40 years in Brizzle means I can talk like what they doos in that areal if I gots to, usually if I scrages me knee while gert dappin. I struggled at first with the Irish Question as I began to visit "customers" in some of the housing estates. I would knock on the door, and as often as not it would be answered by a boy who could just reach the lock. I would ask "Is Miss X in?", and he would shout up the stairs "Where's Armagh?" Took me months to get that one, and answers like "'Suppinannuminnum"* didn't exactly help. I learned Latin more quickly.
Funny thing is though that from six months into my west country residency, even until after 20 years, if I visited my folks in Lancashire, I would get all the "Oo ar, 'ere 'e be" from my brothers, but could still talk to them in the vernacular, with my poor Bristol born wife having less clue about what was going on than when I spoke French. That was occasionally useful, mind.
After 12 years of semi-residence in Devon, I can do the basics, and know that it is definitely cream first. Now I'm permanently ensconced here, though, I have realised that Bishops Nympton's version of the Devon language is of little use once one finds oneself east of Rackenford. Back to the drawling board.

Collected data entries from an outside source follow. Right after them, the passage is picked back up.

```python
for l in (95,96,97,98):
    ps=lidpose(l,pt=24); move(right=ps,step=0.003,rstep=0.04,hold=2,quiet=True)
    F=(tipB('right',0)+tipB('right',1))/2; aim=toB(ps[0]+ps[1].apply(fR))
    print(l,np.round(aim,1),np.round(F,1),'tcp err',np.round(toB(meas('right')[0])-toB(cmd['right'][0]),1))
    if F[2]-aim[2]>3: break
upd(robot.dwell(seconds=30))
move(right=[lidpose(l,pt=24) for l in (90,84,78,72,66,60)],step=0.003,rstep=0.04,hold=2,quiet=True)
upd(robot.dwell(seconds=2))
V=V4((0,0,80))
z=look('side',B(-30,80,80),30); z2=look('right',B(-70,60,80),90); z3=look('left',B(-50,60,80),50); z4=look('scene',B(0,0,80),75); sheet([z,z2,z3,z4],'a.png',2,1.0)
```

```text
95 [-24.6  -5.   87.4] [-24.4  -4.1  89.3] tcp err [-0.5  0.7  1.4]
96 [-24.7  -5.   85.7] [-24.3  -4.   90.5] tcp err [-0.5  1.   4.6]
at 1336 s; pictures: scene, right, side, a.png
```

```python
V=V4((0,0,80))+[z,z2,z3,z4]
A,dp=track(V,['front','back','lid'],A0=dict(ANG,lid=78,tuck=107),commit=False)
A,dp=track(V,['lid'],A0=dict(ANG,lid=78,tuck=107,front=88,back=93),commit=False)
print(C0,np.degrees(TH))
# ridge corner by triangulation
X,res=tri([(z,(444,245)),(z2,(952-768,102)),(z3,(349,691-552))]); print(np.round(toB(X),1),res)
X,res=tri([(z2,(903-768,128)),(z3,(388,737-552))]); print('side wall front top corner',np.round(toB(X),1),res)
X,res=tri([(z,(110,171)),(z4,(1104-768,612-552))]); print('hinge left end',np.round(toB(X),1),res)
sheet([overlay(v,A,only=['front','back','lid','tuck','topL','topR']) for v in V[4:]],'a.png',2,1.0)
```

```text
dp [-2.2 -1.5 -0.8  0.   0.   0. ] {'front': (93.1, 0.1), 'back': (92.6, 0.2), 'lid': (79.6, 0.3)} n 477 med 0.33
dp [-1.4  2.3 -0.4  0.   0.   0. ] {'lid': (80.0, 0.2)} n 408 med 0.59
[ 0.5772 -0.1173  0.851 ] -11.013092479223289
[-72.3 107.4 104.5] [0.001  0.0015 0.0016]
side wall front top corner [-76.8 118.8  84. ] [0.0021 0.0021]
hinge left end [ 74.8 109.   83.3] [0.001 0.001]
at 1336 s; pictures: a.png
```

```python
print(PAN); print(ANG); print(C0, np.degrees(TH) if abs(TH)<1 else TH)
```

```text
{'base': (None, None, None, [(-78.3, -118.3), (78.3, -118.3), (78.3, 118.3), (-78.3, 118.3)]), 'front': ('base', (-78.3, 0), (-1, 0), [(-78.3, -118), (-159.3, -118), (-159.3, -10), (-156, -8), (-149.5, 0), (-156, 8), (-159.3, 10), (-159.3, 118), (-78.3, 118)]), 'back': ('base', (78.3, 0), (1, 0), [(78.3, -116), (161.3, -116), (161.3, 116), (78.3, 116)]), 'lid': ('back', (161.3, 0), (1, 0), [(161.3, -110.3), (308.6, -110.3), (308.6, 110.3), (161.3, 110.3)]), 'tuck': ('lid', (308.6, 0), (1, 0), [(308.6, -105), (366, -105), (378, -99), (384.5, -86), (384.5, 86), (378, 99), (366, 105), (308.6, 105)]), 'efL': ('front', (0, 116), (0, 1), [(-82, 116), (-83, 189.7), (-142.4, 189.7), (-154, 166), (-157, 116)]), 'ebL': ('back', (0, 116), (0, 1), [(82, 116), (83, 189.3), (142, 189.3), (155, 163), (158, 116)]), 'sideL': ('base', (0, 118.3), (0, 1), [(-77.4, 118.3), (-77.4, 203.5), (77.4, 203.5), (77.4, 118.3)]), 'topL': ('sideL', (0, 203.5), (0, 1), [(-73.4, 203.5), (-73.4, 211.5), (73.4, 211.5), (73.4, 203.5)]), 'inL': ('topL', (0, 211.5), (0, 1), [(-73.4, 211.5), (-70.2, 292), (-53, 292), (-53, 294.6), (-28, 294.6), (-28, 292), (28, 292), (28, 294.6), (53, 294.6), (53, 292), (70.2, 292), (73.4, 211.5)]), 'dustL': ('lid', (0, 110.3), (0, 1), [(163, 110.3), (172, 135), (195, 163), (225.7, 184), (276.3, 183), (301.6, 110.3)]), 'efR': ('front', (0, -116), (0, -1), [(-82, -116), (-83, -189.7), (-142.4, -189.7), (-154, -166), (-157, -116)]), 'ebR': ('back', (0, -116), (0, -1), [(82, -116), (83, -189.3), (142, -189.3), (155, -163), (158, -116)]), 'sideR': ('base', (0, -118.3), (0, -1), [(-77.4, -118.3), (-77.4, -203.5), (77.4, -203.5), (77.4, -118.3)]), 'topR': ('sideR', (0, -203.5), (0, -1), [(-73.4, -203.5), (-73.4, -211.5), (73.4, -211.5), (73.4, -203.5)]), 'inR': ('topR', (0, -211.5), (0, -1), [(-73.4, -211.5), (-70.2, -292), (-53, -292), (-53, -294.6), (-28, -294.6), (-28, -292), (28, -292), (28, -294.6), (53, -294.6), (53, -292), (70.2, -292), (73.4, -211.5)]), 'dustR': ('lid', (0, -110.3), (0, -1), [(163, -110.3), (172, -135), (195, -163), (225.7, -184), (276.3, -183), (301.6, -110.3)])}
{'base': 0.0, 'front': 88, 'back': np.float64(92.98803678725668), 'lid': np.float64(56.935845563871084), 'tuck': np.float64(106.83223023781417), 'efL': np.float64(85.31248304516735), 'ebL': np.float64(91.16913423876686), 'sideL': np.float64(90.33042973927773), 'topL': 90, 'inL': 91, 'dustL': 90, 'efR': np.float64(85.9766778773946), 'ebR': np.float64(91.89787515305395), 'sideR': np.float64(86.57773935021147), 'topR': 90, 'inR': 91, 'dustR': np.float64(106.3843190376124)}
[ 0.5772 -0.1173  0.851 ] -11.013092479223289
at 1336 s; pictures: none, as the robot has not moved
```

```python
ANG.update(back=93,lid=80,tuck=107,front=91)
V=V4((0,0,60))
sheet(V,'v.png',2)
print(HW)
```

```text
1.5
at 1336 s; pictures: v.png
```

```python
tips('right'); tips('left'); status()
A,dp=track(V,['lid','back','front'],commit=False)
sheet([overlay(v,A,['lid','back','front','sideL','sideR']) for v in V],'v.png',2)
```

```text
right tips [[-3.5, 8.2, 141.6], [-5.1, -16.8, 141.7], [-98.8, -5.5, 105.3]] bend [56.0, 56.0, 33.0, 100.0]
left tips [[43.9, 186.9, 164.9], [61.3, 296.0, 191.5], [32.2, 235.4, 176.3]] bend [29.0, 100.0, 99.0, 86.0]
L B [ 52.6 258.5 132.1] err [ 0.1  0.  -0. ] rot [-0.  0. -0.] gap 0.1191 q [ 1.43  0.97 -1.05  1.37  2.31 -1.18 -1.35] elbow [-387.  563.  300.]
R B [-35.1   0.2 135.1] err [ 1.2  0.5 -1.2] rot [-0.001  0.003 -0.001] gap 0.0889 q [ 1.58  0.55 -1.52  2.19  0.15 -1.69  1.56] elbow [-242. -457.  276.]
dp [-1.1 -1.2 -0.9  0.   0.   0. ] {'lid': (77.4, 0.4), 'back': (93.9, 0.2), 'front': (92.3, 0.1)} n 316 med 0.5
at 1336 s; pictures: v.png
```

I remember the Speaker of the House of Commons George Thomas, later Viscount Tonypandy, dealing with an issue about accents in his lilting Welsh valley voice. Having found a reference from rugby legend and broadcaster Cliff Morgan, which I think is as correct as my recollection of my hearing of it on "Yesterday in Parliament" on Radio 4 long wave, I offer it to the House:
A member from Liverpool with a somewhat thick ‘scouse’ accent was speaking. A Scottish member complained he could not understand a word. Uproar broke out.
‘Order! Order!’ called the Speaker. Nothing. The uproar continued. Then, in the full majesty of office, he stood up – decreeing that everyone be silent. He glanced caustically around the chamber, eyes glaring.
‘There are many accents in this House,’ he said, reprovingly. ‘I only wish I had one myself.’